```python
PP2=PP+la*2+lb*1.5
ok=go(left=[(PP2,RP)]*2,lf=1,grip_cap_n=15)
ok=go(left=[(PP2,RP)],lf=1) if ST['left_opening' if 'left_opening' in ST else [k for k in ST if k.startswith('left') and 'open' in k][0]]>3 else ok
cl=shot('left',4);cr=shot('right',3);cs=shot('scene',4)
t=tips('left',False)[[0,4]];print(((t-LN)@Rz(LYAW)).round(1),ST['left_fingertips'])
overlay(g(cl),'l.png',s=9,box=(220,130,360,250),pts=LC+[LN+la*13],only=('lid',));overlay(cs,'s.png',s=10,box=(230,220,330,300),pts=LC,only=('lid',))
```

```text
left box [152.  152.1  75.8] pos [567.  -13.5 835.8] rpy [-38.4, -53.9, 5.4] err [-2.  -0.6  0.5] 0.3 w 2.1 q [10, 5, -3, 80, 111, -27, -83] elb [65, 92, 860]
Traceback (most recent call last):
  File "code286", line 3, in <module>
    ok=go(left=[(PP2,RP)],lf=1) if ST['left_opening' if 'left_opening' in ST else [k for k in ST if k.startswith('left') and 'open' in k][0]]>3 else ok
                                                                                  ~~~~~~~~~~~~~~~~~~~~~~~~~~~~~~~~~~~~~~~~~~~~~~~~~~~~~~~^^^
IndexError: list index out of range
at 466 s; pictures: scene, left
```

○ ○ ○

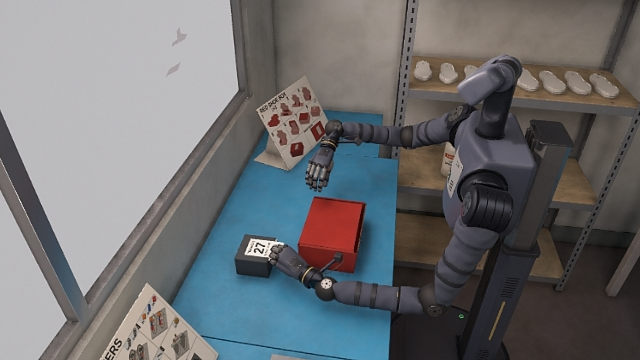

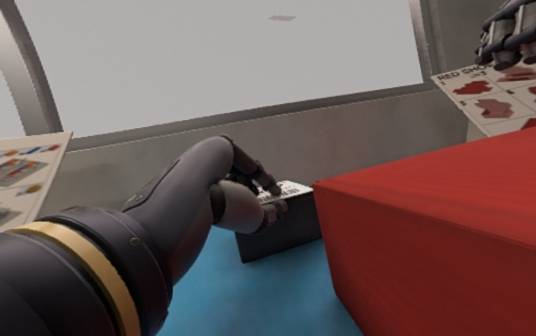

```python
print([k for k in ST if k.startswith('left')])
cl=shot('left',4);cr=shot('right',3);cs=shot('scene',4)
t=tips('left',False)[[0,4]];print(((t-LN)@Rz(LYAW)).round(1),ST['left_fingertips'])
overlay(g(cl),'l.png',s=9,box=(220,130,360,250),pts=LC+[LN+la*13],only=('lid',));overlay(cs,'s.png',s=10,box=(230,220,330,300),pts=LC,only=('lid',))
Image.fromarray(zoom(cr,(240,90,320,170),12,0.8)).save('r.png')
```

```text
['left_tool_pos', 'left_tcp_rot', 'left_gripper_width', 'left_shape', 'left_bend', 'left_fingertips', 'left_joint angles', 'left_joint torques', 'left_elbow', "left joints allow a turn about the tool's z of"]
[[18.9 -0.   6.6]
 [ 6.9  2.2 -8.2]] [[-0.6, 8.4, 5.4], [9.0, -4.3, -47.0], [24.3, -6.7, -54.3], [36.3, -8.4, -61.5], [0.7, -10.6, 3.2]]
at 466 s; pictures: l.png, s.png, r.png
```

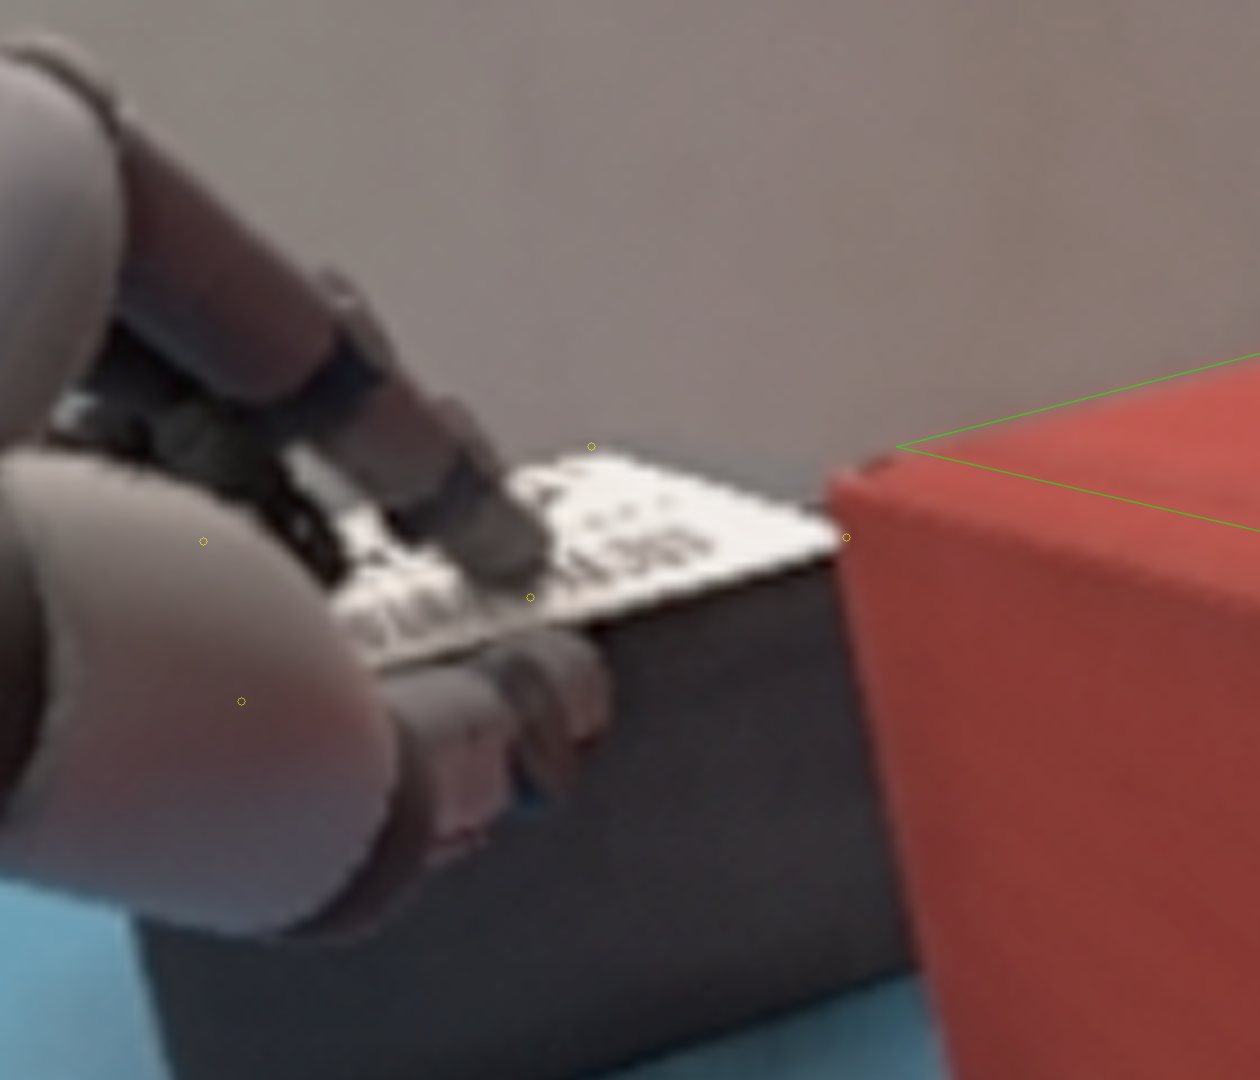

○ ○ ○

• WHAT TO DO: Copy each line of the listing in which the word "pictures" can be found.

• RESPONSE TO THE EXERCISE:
at 466 s; pictures: scene, left
at 466 s; pictures: l.png, s.png, r.png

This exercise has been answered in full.